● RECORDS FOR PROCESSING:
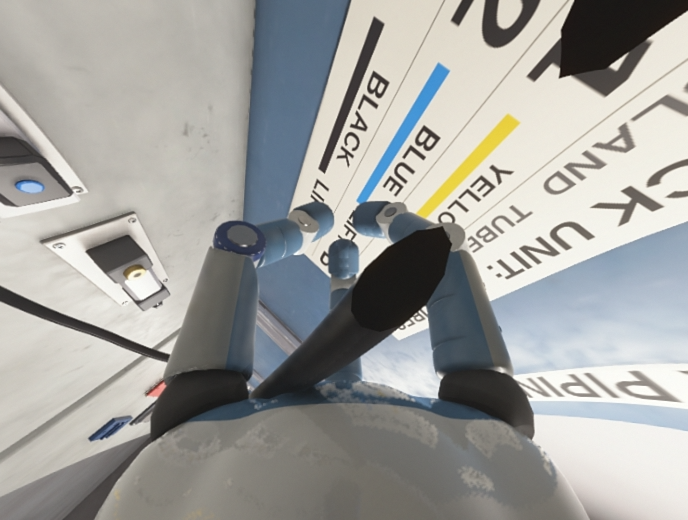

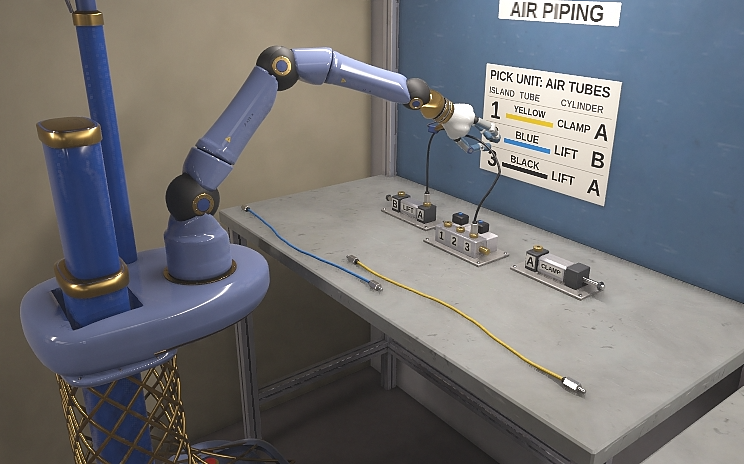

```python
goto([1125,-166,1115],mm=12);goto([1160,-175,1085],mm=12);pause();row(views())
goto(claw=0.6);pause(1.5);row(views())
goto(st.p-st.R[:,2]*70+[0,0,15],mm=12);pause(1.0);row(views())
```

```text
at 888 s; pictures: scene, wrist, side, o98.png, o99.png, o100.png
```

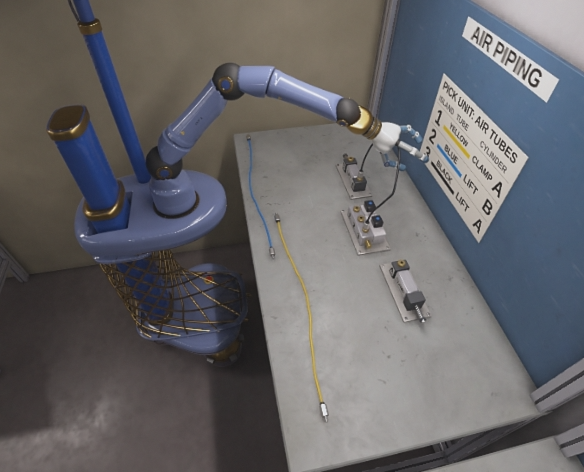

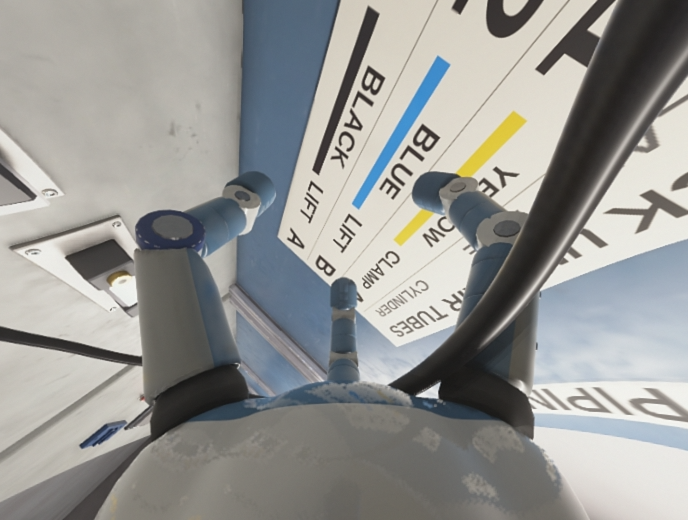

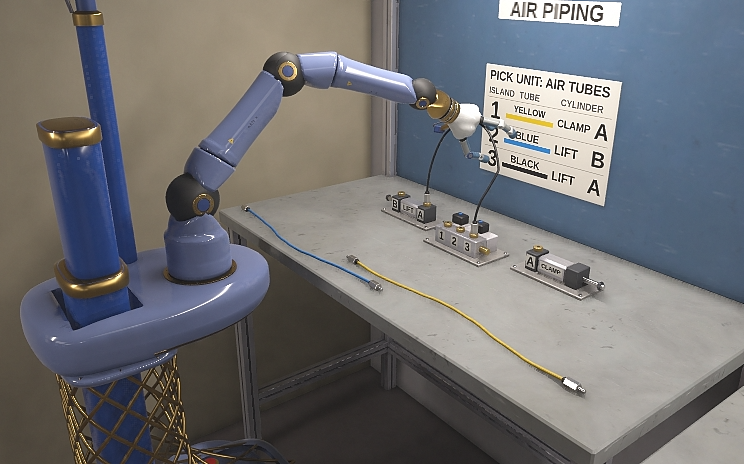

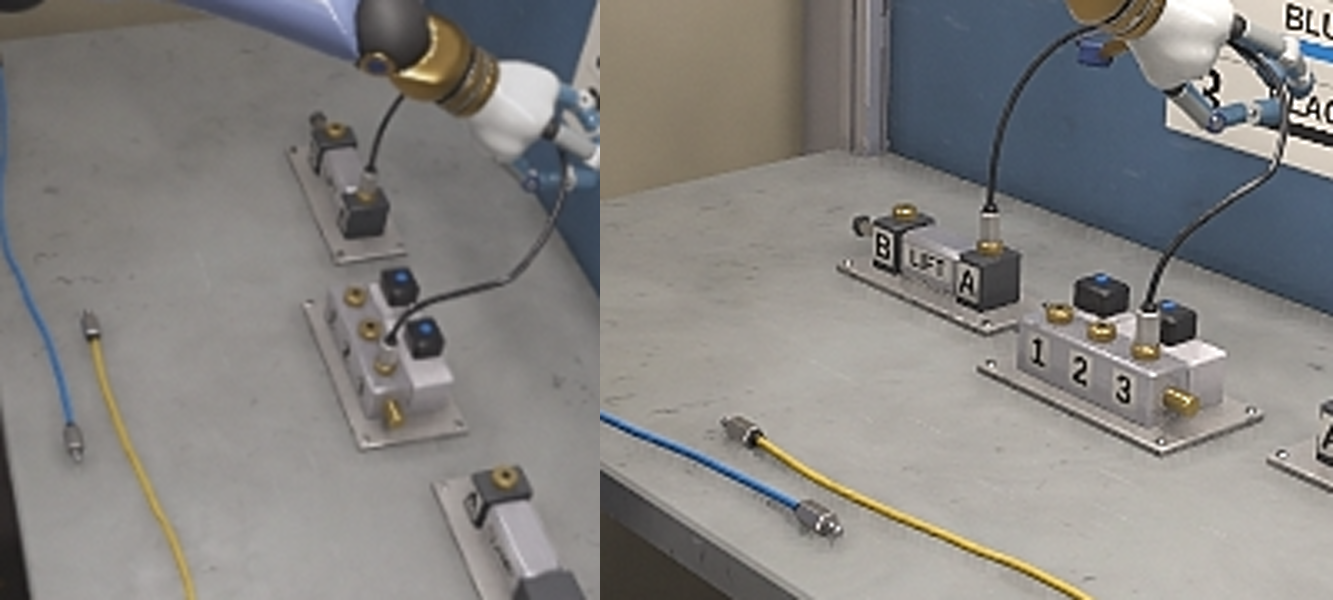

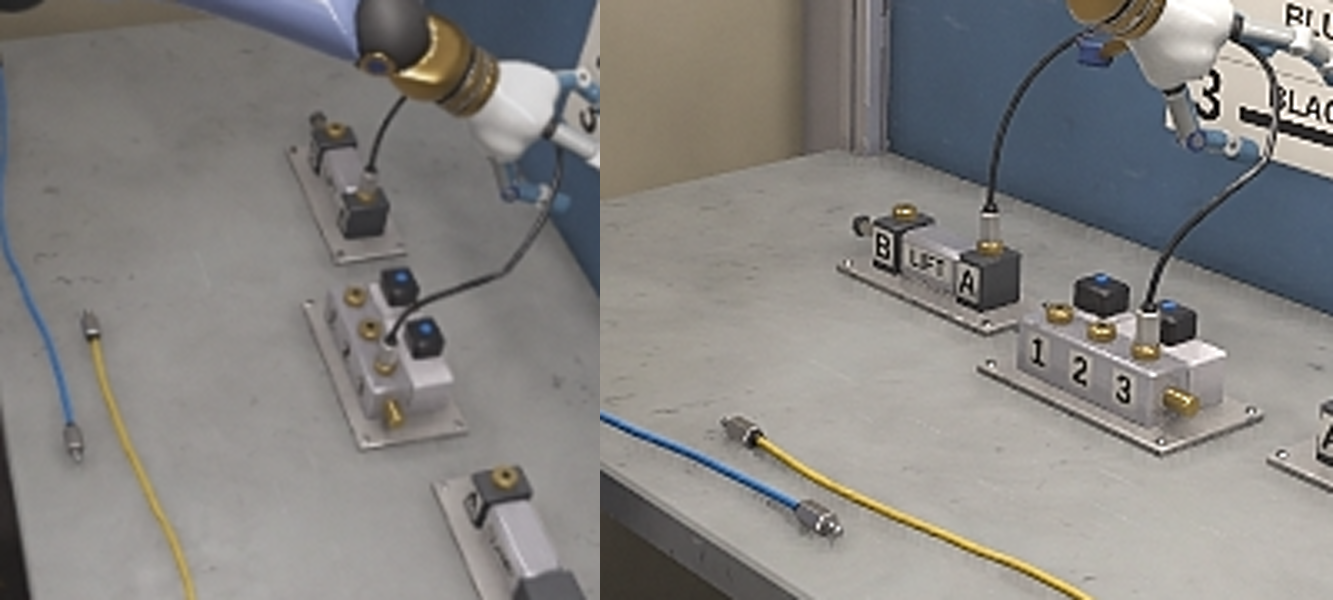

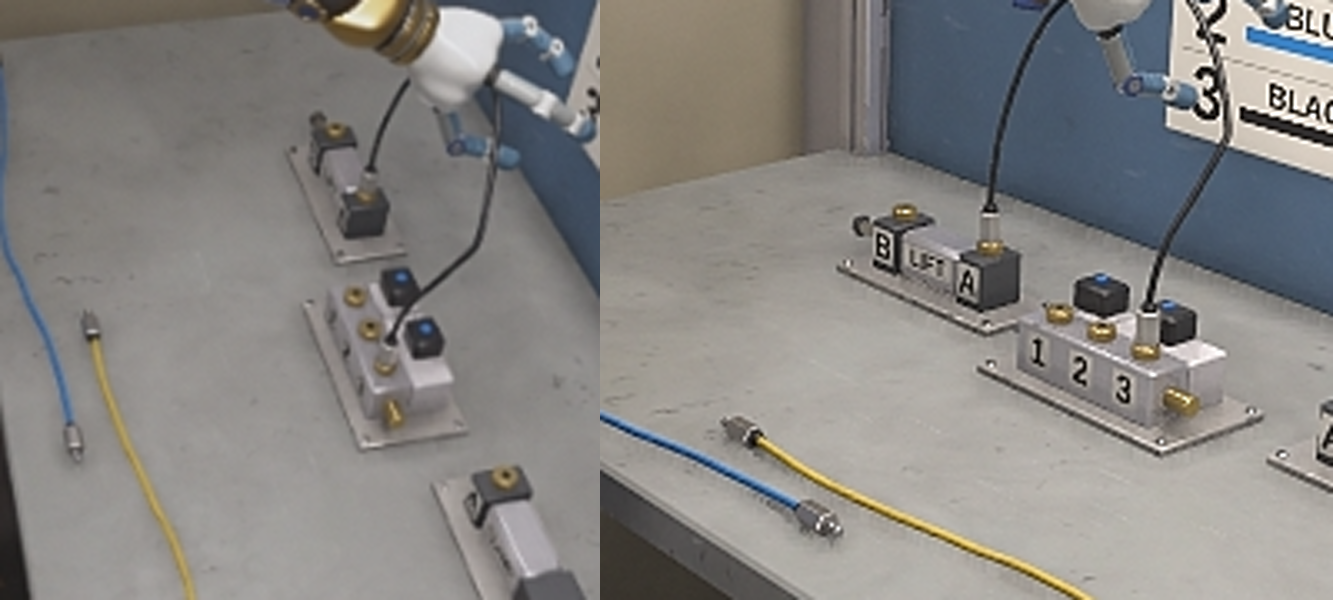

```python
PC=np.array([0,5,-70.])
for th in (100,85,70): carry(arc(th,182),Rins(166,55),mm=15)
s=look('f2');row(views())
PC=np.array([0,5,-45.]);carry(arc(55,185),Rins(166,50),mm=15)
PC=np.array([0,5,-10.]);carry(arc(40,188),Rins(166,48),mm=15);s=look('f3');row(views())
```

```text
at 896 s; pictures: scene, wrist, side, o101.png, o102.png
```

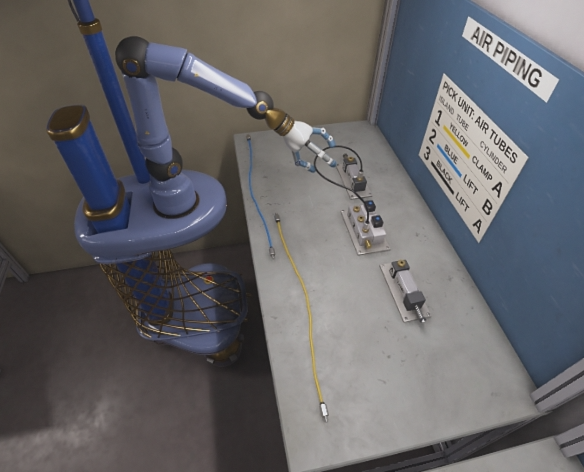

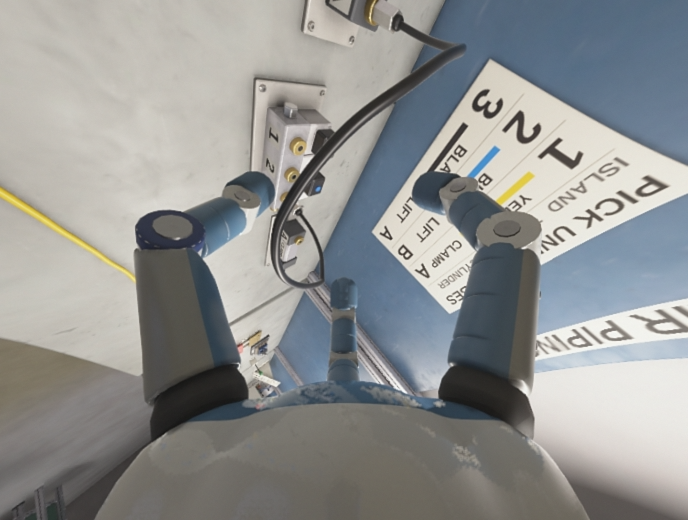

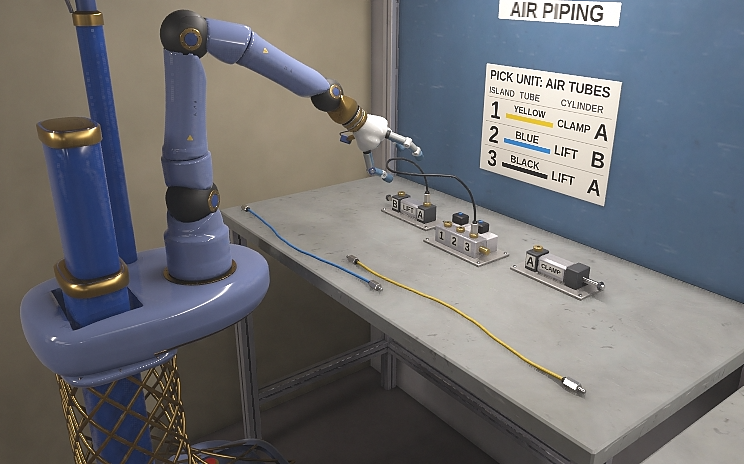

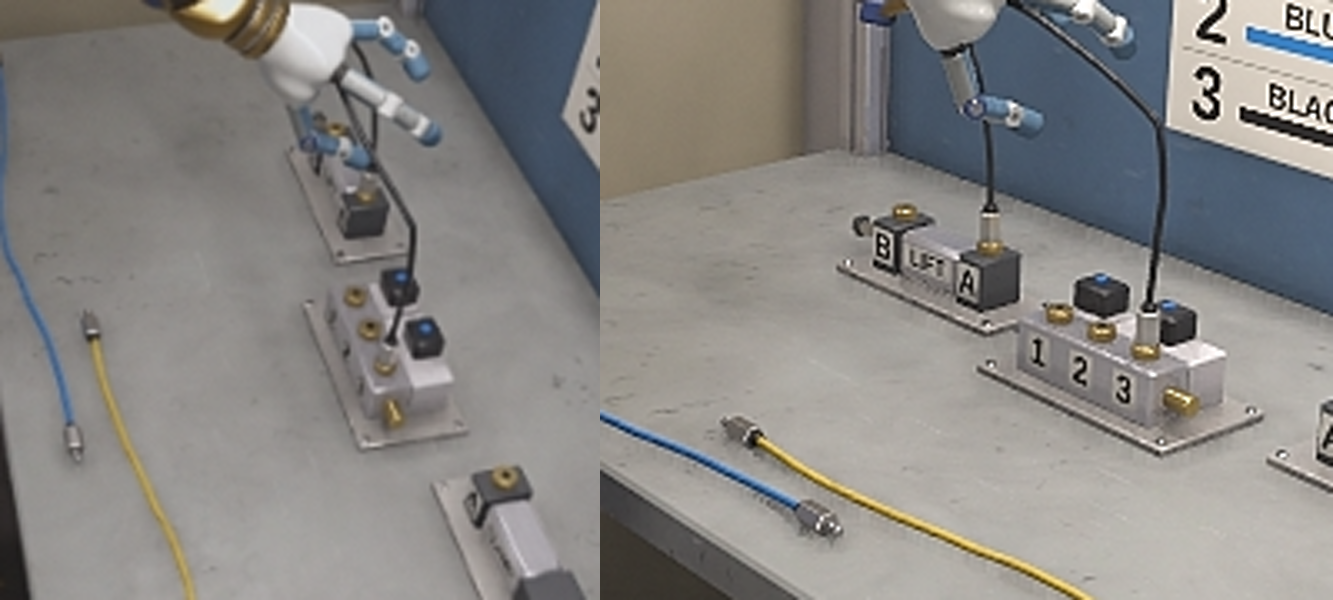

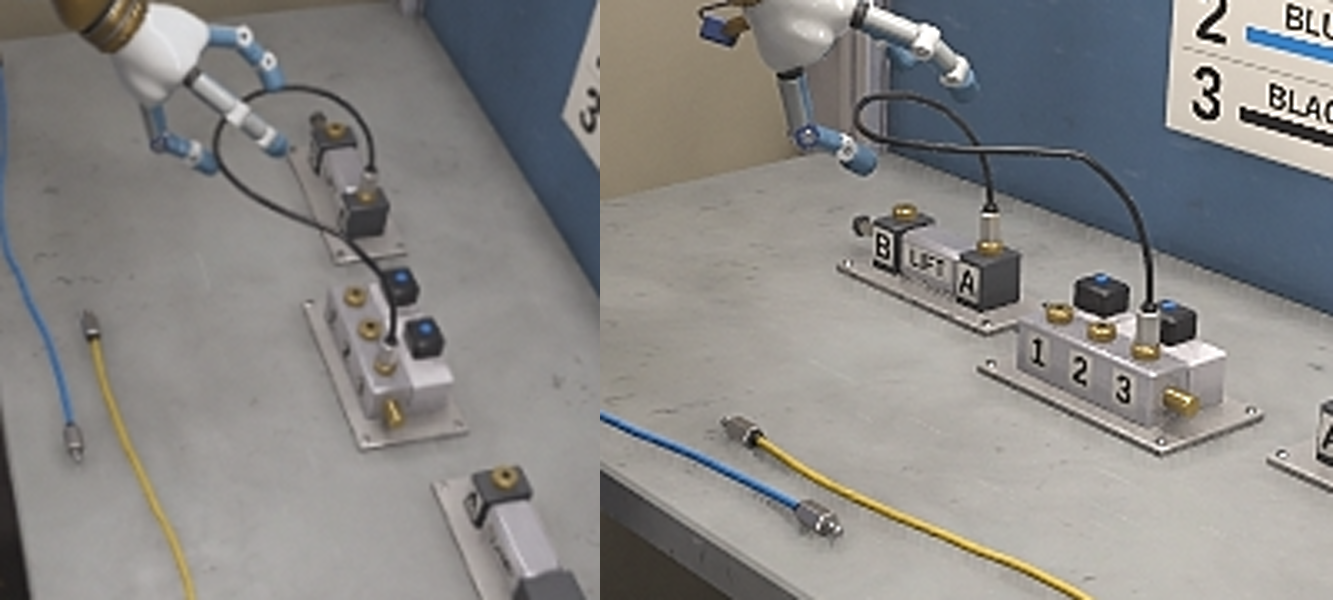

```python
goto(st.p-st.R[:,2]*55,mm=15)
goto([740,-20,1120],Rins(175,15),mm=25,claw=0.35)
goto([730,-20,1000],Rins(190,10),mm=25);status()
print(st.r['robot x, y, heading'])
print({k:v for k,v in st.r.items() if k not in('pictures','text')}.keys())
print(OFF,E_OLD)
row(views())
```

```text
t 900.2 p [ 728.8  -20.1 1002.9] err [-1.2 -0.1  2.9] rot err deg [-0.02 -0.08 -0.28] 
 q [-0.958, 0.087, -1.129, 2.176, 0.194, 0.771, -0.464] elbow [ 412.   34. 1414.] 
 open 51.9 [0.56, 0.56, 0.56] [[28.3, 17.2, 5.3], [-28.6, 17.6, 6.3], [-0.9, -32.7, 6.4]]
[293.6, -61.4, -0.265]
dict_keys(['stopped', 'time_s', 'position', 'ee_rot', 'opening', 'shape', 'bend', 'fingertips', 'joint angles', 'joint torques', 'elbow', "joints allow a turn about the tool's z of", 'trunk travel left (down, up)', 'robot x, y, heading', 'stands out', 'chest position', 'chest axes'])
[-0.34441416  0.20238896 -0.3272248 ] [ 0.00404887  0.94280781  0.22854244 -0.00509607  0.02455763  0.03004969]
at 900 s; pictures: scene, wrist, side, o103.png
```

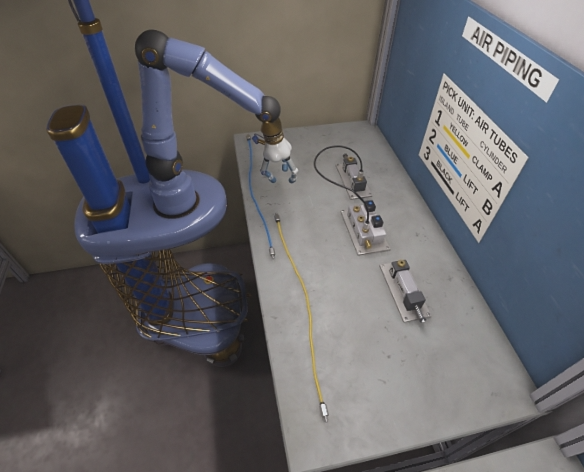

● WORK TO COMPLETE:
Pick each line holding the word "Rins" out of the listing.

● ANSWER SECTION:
for th in (100,85,70): carry(arc(th,182),Rins(166,55),mm=15)
PC=np.array([0,5,-45.]);carry(arc(55,185),Rins(166,50),mm=15)
PC=np.array([0,5,-10.]);carry(arc(40,188),Rins(166,48),mm=15);s=look('f3');row(views())
goto([740,-20,1120],Rins(175,15),mm=25,claw=0.35)
goto([730,-20,1000],Rins(190,10),mm=25);status()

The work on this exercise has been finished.